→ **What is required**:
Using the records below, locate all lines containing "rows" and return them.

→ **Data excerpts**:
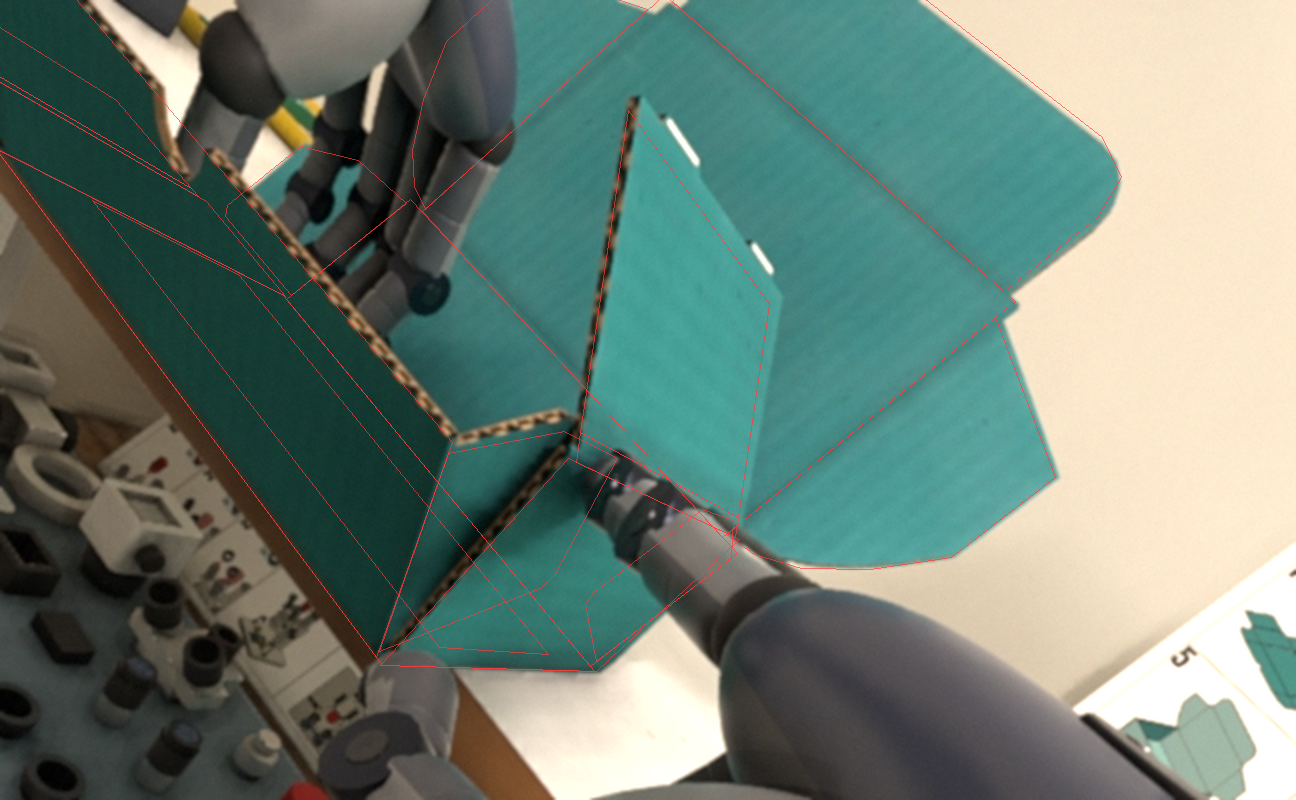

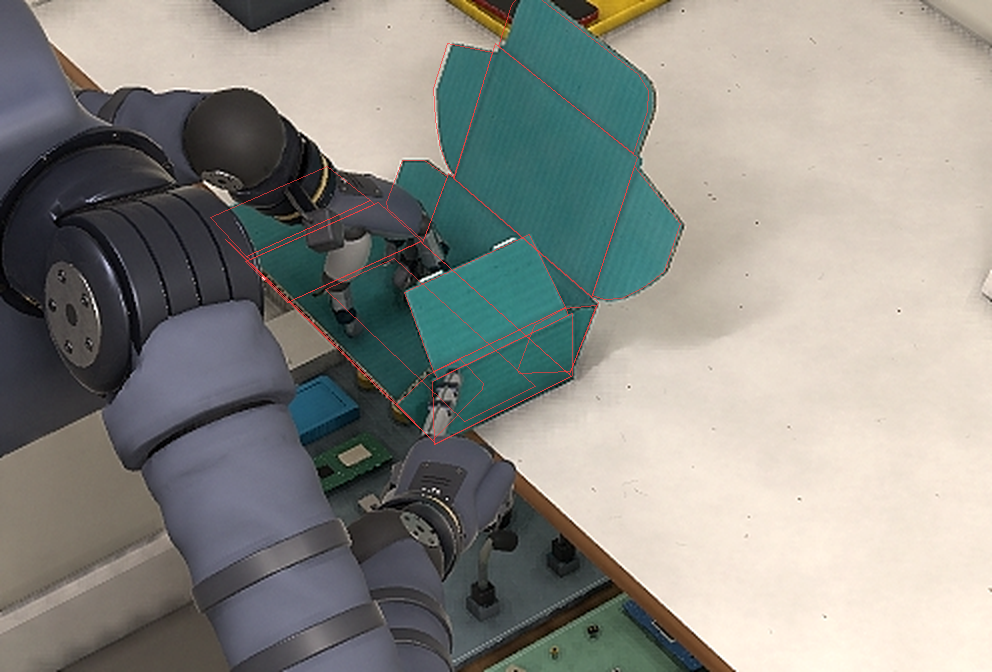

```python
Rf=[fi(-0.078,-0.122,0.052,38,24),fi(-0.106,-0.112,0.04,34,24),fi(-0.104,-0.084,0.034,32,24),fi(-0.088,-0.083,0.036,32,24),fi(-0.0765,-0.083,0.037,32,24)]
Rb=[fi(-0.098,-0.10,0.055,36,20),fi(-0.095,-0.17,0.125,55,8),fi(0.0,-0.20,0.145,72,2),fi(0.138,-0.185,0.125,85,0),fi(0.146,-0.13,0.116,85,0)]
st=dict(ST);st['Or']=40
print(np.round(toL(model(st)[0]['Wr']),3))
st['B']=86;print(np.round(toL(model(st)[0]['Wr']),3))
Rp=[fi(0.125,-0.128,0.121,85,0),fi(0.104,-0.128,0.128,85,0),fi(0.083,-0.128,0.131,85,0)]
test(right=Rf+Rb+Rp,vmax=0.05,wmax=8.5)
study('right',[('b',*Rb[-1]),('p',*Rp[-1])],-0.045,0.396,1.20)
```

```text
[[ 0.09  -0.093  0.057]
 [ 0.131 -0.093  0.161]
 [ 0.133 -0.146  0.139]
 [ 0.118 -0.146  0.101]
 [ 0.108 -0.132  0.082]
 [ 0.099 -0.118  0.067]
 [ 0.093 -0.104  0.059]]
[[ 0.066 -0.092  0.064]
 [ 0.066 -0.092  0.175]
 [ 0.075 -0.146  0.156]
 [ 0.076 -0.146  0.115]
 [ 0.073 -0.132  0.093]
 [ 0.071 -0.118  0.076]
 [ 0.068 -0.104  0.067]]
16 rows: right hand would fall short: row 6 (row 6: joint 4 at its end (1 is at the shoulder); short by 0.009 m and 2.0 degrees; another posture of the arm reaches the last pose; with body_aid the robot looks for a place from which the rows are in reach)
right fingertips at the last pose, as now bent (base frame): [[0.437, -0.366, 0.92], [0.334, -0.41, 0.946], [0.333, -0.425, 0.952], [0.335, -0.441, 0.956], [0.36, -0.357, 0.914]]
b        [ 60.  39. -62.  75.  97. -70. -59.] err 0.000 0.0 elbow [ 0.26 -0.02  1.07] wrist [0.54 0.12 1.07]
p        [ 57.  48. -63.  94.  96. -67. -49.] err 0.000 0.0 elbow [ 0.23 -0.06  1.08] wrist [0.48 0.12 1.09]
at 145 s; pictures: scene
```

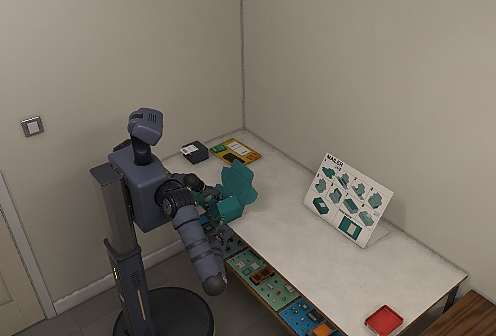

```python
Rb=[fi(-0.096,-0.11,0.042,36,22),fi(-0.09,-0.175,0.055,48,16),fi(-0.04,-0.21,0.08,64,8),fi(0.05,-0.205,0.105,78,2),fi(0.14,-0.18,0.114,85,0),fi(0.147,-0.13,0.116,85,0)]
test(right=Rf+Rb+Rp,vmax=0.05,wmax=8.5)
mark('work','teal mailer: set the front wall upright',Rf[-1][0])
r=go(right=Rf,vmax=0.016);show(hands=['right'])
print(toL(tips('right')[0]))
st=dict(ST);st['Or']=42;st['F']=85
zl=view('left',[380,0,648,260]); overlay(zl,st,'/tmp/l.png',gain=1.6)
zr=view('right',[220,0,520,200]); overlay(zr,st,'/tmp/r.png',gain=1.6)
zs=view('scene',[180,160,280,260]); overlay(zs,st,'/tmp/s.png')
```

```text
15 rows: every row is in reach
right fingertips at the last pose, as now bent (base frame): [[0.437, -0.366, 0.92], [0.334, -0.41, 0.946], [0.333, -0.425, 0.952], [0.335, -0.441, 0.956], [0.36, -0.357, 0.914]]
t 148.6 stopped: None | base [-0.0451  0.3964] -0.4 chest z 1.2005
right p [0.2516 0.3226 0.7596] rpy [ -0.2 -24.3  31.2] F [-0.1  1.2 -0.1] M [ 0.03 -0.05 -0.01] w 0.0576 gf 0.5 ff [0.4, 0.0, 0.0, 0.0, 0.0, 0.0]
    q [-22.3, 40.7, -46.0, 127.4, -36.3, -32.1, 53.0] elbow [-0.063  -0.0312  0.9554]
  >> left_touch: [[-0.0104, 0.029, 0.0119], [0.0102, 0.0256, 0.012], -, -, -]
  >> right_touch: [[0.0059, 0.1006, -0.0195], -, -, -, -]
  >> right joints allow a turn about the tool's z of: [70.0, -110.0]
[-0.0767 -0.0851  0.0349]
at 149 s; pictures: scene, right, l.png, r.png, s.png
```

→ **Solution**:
16 rows: right hand would fall short: row 6 (row 6: joint 4 at its end (1 is at the shoulder); short by 0.009 m and 2.0 degrees; another posture of the arm reaches the last pose; with body_aid the robot looks for a place from which the rows are in reach)
15 rows: every row is in reach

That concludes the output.